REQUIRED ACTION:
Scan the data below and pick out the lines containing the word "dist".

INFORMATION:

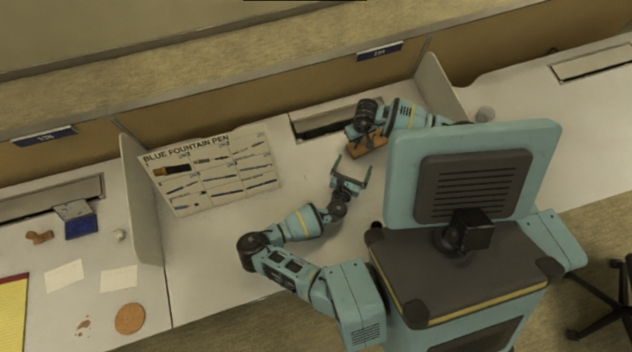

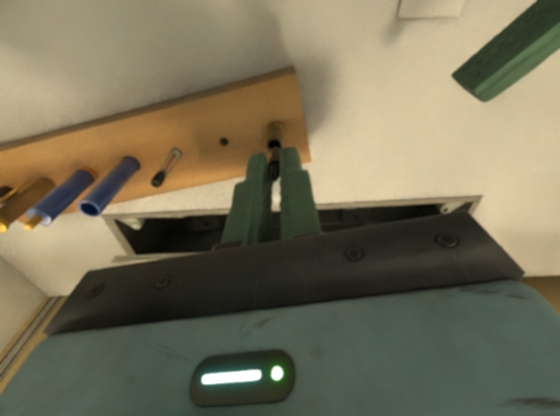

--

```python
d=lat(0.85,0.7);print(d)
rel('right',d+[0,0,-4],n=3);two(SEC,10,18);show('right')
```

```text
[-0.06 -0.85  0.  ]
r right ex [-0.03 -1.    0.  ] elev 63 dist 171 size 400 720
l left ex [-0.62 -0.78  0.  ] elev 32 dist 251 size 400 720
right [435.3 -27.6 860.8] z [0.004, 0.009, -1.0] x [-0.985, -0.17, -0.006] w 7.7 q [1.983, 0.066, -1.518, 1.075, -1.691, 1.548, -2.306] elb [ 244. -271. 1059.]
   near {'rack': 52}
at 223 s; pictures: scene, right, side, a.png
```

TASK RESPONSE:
r right ex [-0.03 -1.    0.  ] elev 63 dist 171 size 400 720
l left ex [-0.62 -0.78  0.  ] elev 32 dist 251 size 400 720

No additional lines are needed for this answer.